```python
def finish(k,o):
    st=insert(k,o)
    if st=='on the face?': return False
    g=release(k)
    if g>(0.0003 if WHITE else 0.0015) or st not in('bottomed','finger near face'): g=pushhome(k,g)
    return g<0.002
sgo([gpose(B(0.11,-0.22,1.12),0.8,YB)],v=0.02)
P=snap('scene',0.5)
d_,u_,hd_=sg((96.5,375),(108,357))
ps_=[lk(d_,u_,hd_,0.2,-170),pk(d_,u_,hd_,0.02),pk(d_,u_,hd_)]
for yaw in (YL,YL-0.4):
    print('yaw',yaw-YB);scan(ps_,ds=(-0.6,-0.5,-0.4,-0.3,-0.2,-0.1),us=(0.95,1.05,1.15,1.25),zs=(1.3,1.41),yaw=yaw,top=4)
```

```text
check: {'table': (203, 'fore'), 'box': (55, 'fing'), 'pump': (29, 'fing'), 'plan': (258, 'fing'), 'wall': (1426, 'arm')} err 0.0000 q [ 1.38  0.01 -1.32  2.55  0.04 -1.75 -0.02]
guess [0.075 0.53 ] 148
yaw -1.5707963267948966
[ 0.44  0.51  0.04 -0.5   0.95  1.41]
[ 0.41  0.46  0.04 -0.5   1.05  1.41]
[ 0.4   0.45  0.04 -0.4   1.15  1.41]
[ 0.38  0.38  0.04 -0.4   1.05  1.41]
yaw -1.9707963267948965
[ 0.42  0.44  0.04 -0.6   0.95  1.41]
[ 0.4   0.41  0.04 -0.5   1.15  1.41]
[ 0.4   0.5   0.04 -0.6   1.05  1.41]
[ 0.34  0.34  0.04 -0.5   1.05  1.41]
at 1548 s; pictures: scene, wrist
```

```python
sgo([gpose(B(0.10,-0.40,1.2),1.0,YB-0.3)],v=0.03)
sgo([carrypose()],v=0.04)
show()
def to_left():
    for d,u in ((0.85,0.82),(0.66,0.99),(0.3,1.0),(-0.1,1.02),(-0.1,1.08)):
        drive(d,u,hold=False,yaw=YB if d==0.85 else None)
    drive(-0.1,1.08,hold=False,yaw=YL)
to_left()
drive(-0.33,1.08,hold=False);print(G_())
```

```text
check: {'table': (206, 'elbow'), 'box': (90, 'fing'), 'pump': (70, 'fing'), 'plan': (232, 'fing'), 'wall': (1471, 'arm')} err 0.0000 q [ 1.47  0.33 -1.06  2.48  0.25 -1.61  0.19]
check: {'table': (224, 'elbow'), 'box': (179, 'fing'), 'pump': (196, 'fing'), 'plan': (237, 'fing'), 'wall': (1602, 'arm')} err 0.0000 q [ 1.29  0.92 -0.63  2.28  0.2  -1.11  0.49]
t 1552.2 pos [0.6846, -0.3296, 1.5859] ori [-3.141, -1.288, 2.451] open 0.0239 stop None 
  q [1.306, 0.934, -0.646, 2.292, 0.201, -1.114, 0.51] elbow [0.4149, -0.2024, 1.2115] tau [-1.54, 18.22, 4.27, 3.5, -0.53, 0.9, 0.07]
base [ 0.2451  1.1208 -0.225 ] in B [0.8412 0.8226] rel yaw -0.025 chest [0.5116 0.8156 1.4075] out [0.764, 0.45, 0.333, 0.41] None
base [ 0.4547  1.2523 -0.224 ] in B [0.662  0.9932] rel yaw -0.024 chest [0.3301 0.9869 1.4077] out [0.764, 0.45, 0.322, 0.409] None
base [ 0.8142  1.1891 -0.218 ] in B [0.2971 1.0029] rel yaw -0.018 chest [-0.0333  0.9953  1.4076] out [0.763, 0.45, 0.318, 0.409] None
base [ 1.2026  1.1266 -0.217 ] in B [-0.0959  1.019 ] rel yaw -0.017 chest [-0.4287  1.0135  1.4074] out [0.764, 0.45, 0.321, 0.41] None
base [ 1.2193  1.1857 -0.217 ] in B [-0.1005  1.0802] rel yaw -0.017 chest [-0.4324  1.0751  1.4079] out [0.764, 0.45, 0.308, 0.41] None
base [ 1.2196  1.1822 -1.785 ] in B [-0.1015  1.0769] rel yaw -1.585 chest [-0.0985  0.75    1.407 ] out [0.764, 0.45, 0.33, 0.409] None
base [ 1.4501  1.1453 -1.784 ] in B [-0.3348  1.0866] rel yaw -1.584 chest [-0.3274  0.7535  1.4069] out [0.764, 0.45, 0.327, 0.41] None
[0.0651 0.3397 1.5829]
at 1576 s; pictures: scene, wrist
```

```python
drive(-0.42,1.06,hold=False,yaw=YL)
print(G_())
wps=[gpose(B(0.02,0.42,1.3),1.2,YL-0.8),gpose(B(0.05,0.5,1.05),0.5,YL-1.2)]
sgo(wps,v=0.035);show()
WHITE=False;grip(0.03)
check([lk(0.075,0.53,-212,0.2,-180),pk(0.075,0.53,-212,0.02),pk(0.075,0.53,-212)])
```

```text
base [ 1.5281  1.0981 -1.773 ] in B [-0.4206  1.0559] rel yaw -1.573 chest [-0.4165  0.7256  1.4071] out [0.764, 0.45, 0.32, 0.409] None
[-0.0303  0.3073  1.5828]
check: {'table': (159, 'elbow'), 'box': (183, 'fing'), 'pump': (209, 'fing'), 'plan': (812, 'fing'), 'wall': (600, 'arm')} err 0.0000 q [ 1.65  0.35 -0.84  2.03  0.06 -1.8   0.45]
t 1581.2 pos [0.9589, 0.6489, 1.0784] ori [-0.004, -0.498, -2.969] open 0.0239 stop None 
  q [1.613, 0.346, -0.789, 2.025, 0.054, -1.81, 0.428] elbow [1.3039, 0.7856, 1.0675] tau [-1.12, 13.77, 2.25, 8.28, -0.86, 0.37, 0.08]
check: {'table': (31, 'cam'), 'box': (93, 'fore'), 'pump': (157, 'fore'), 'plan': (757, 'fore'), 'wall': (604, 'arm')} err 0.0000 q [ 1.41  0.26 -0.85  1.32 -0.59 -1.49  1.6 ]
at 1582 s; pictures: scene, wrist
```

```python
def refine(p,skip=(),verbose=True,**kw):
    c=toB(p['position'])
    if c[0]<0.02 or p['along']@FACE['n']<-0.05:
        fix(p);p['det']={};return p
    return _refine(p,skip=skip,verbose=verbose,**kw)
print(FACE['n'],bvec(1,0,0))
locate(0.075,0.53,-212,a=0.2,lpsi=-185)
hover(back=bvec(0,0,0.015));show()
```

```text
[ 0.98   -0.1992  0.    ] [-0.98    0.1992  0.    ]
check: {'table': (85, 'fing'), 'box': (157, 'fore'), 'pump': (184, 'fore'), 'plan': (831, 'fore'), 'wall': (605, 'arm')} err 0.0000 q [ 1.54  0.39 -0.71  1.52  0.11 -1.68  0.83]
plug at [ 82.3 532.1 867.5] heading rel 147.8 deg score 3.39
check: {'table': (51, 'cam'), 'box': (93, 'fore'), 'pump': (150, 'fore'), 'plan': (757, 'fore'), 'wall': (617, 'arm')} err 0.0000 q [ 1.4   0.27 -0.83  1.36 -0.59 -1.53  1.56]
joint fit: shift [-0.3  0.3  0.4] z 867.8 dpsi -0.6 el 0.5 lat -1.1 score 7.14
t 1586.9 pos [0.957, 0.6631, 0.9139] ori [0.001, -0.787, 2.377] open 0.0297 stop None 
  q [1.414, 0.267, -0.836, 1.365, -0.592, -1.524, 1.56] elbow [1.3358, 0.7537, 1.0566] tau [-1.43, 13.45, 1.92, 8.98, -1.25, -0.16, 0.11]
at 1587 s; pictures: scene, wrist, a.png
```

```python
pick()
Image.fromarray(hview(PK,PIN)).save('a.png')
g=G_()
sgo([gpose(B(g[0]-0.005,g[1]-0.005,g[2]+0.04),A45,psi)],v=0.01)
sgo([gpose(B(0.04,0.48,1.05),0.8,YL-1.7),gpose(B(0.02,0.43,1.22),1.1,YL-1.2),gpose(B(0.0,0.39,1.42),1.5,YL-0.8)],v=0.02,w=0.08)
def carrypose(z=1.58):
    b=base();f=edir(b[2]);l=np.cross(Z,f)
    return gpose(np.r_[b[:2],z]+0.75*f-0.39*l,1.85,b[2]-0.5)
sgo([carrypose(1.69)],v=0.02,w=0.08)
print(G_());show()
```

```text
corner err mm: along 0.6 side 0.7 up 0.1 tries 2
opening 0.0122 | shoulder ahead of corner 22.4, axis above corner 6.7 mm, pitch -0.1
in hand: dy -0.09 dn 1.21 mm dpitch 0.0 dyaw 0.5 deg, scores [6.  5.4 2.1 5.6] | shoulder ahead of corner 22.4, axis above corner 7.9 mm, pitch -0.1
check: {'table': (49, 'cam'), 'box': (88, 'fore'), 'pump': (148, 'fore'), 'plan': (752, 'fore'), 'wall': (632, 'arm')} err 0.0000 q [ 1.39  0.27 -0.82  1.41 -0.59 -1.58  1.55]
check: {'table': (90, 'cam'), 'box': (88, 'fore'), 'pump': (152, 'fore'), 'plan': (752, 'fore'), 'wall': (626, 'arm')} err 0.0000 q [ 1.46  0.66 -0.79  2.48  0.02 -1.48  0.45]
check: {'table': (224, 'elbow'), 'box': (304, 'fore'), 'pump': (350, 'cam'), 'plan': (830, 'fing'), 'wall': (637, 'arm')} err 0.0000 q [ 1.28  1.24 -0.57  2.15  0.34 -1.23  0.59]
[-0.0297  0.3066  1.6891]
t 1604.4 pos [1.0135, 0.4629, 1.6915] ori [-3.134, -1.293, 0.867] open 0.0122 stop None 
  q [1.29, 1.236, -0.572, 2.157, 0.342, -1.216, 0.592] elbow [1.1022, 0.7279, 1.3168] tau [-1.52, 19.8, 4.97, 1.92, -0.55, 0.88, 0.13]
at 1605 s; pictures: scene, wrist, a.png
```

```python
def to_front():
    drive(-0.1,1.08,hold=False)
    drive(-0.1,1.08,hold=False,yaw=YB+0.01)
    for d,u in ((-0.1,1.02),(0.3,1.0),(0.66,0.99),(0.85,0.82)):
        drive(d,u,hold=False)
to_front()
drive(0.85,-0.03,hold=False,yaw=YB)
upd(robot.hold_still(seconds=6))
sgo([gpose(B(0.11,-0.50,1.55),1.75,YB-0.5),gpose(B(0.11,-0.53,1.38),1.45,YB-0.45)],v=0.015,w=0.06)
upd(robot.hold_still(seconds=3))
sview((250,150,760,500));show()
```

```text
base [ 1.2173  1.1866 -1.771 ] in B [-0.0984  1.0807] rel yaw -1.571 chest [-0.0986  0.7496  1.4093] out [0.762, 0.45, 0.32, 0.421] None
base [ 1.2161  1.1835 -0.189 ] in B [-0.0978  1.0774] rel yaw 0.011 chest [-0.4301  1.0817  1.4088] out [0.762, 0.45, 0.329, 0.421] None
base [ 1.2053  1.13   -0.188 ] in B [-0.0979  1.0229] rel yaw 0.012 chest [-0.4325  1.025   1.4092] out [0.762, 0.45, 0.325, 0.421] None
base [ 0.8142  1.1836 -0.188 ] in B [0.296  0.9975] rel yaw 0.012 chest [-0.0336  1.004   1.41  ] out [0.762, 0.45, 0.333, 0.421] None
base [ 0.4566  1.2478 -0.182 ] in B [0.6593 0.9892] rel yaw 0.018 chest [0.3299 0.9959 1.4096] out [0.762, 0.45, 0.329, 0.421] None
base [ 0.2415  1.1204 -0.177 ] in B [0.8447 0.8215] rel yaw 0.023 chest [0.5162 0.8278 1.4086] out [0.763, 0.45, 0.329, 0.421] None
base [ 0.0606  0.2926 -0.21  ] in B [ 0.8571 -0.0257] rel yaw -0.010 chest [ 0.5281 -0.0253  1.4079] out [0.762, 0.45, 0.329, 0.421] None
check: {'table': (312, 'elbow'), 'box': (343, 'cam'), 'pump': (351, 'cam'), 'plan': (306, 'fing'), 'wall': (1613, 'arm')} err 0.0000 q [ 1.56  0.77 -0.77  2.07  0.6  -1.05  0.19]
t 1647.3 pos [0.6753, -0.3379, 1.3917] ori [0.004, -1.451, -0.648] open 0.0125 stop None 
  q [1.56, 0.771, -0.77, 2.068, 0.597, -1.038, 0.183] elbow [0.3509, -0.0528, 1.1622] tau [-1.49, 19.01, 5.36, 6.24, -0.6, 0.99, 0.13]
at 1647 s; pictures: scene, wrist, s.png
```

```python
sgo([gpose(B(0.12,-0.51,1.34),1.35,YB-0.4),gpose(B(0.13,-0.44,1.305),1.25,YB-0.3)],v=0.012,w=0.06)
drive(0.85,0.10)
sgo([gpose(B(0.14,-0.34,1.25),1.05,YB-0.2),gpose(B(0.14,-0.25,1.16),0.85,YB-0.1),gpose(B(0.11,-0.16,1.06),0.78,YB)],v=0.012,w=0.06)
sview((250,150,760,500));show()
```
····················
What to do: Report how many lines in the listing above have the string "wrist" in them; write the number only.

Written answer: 6